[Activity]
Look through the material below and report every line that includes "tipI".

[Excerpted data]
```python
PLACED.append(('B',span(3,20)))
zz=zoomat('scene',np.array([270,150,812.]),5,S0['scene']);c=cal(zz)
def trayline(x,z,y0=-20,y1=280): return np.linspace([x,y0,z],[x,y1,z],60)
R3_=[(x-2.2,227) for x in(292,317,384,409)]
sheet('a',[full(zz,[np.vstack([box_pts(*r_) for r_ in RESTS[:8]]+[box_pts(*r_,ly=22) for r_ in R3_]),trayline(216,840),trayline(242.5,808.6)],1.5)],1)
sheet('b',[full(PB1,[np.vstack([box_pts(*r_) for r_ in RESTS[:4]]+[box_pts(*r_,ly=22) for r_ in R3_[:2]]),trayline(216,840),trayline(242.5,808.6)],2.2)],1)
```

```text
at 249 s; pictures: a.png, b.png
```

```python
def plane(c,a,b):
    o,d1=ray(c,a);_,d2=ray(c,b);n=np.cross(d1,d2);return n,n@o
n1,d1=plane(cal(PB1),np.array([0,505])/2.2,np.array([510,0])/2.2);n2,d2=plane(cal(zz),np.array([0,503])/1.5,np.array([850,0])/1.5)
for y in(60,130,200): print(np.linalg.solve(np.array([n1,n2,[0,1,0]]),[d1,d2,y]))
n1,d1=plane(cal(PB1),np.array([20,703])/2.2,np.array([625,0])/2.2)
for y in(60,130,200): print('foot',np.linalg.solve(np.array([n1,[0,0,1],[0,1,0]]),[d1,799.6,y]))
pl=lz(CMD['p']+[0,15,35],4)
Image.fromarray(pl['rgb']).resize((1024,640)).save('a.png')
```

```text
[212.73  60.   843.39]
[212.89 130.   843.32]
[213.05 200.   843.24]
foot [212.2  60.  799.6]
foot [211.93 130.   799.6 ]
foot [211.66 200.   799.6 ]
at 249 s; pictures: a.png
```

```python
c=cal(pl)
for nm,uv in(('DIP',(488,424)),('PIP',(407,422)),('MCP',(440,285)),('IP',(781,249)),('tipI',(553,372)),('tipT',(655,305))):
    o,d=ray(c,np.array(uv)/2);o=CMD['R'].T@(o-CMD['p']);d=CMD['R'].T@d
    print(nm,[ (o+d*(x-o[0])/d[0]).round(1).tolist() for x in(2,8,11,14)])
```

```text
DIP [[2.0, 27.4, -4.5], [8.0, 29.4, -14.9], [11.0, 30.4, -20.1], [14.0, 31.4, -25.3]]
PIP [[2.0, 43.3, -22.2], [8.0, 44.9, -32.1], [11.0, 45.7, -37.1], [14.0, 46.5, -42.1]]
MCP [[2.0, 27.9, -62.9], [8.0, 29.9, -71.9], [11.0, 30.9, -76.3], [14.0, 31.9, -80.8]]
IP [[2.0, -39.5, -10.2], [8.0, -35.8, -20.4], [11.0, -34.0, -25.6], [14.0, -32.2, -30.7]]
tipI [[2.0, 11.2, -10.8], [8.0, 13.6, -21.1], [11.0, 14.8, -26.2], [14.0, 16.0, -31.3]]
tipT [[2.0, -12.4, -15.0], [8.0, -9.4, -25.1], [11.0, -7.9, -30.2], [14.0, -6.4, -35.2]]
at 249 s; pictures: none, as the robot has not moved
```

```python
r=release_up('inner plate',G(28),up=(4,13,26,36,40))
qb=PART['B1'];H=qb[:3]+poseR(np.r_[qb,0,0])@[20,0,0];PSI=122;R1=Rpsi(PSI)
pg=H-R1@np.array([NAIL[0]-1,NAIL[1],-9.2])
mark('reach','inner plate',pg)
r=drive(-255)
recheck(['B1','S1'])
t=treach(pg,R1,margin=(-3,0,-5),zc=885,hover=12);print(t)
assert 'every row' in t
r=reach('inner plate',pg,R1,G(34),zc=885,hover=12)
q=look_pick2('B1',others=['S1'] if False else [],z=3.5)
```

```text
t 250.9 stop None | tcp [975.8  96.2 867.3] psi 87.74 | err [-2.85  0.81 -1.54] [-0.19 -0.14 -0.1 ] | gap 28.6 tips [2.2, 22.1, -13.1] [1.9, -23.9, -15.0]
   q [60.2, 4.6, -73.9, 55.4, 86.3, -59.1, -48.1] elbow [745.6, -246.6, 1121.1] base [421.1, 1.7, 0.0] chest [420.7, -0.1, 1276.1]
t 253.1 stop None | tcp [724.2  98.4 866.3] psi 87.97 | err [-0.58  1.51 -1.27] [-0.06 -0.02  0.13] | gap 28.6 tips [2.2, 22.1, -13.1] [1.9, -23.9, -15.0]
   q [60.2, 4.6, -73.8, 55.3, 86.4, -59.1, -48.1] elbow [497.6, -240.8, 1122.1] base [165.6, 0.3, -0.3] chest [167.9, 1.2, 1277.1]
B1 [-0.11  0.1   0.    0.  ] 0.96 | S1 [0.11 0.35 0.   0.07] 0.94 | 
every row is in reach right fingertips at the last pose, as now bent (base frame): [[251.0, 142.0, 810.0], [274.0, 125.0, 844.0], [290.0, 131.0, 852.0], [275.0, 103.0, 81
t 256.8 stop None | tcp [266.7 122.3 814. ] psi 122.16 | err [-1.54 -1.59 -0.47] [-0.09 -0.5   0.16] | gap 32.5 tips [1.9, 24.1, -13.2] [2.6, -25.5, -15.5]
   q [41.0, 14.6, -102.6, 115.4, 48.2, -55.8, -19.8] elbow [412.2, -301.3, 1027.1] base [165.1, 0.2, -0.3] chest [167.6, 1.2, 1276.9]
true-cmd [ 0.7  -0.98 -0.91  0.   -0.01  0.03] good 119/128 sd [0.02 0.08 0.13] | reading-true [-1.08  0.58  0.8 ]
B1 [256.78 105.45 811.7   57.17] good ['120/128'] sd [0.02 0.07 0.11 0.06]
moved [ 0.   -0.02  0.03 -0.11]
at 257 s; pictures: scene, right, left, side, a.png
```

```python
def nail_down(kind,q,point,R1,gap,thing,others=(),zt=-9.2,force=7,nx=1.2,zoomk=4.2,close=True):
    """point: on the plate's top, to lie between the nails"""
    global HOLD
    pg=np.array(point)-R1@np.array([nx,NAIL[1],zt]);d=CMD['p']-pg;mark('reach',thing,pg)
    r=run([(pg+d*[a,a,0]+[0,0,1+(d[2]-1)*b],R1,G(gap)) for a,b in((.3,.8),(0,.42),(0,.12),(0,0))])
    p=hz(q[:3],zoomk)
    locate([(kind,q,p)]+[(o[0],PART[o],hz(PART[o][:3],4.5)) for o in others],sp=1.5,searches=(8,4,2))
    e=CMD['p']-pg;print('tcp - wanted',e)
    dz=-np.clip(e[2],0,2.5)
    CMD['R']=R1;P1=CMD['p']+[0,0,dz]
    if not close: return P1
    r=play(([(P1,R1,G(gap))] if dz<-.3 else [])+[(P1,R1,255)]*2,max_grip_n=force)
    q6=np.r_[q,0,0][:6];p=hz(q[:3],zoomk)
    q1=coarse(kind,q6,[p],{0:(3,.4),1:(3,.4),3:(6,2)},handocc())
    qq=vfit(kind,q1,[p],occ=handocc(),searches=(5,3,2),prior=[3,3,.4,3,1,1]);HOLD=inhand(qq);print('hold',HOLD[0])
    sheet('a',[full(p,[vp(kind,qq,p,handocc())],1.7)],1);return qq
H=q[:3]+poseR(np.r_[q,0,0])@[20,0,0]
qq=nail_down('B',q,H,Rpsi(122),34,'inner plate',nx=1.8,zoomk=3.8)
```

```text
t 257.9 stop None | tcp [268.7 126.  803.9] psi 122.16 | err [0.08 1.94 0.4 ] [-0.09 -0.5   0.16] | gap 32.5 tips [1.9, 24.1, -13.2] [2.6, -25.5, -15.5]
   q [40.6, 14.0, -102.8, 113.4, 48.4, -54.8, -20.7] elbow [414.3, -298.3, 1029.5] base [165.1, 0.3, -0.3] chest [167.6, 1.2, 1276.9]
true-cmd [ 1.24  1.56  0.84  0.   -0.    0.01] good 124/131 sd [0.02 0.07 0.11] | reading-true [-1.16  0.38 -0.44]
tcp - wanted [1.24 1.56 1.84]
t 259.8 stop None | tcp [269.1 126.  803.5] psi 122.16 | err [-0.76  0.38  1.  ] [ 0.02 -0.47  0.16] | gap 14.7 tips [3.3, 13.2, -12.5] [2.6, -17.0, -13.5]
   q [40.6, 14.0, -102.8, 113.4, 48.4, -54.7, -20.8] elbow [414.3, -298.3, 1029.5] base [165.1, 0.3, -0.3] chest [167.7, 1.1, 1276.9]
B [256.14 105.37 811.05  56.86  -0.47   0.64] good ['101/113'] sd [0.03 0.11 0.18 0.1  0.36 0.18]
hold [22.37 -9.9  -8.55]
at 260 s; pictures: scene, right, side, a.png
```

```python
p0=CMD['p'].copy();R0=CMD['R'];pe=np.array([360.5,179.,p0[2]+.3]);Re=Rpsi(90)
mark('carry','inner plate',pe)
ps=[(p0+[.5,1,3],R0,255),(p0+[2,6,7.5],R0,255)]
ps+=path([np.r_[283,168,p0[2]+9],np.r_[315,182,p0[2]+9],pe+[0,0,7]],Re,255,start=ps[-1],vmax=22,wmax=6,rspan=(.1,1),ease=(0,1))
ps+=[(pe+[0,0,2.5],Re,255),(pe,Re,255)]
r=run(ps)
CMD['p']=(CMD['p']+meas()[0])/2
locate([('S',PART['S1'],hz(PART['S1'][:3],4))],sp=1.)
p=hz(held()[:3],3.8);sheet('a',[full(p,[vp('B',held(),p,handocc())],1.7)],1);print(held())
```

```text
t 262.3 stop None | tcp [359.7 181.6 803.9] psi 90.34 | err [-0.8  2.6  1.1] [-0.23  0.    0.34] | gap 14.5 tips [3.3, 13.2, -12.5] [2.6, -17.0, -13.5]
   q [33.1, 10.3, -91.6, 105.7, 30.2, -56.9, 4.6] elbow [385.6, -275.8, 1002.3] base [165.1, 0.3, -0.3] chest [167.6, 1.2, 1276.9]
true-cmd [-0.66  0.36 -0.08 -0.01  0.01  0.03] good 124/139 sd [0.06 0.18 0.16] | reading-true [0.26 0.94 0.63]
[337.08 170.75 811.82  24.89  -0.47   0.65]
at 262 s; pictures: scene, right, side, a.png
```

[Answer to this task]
for nm,uv in(('DIP',(488,424)),('PIP',(407,422)),('MCP',(440,285)),('IP',(781,249)),('tipI',(553,372)),('tipT',(655,305))):
tipI [[2.0, 11.2, -10.8], [8.0, 13.6, -21.1], [11.0, 14.8, -26.2], [14.0, 16.0, -31.3]]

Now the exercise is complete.